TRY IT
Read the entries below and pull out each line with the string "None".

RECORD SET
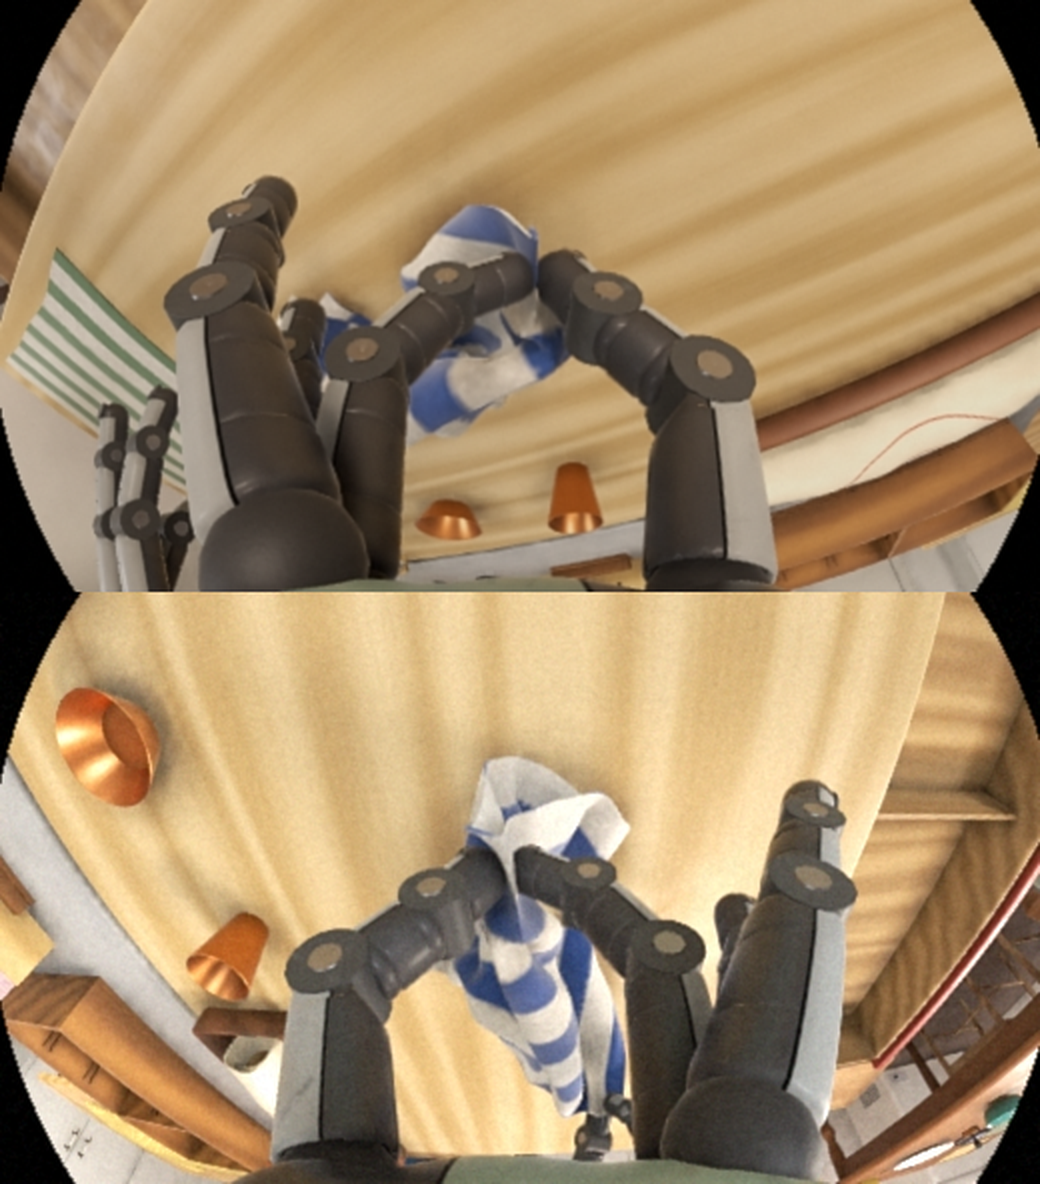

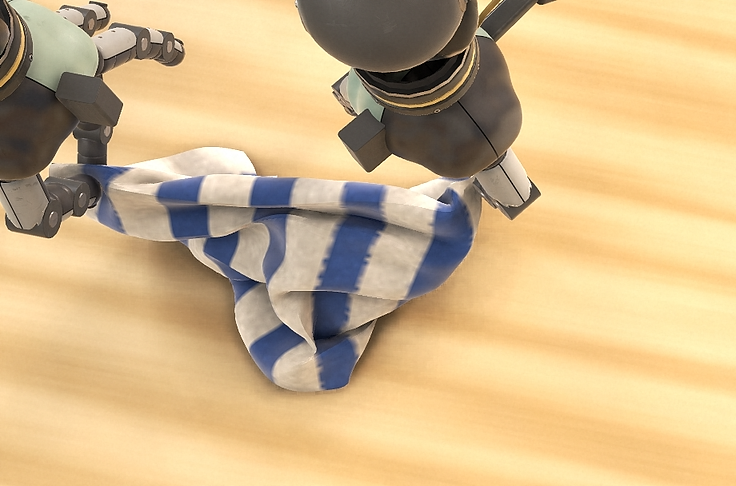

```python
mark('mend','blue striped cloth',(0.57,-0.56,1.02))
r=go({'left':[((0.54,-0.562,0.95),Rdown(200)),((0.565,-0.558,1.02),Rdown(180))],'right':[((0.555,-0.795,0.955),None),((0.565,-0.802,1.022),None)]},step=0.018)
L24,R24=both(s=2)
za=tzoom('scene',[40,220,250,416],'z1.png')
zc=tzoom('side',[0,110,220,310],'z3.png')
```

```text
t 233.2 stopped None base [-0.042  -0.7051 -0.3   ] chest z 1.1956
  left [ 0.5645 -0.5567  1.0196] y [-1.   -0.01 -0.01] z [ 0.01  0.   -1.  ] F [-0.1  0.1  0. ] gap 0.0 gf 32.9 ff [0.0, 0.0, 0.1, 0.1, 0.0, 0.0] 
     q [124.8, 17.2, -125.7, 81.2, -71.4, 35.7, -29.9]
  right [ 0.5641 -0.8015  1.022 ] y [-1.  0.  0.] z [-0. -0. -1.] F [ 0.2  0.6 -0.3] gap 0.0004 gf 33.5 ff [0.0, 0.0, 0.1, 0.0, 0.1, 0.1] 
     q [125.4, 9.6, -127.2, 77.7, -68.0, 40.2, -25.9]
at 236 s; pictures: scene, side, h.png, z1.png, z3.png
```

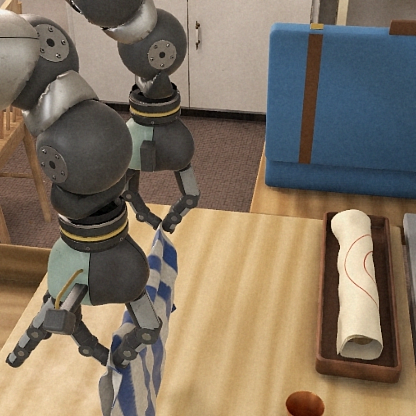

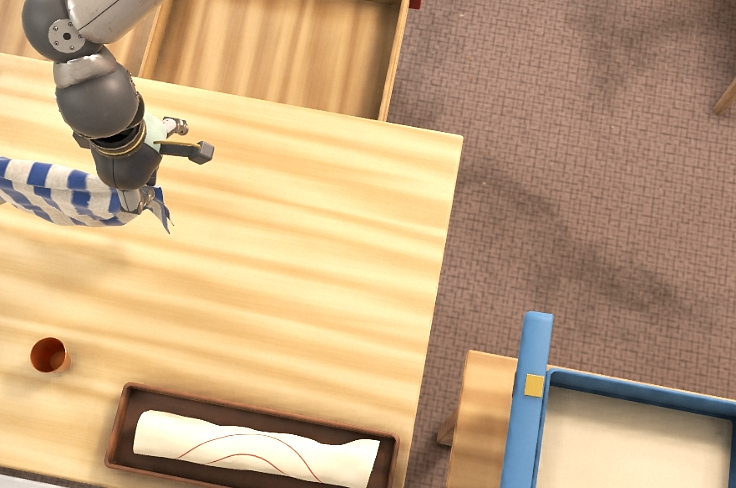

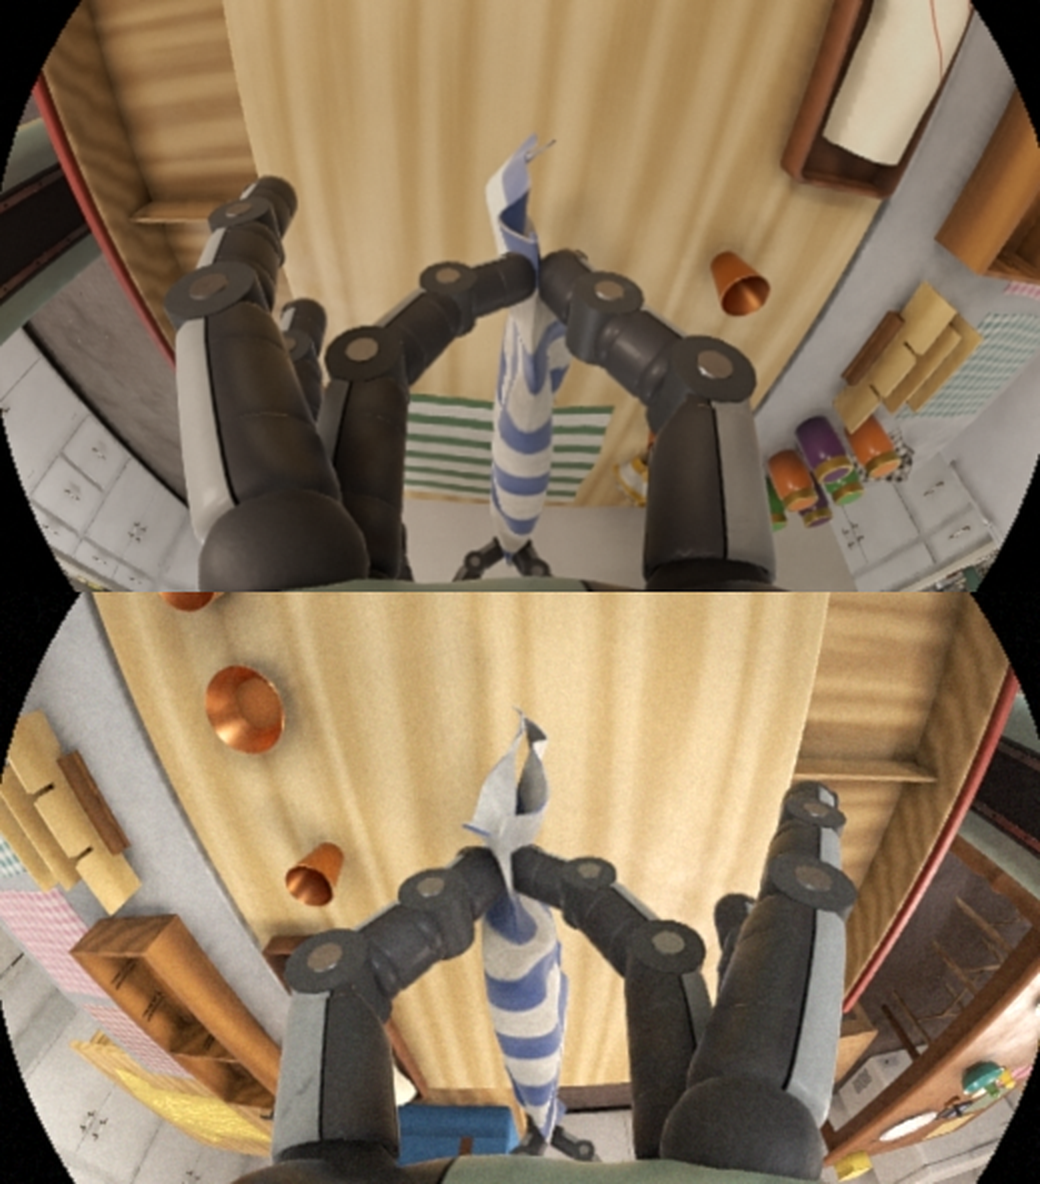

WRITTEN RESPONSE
r=go({'left':[((0.54,-0.562,0.95),Rdown(200)),((0.565,-0.558,1.02),Rdown(180))],'right':[((0.555,-0.795,0.955),None),((0.565,-0.802,1.022),None)]},step=0.018)
t 233.2 stopped None base [-0.042  -0.7051 -0.3   ] chest z 1.1956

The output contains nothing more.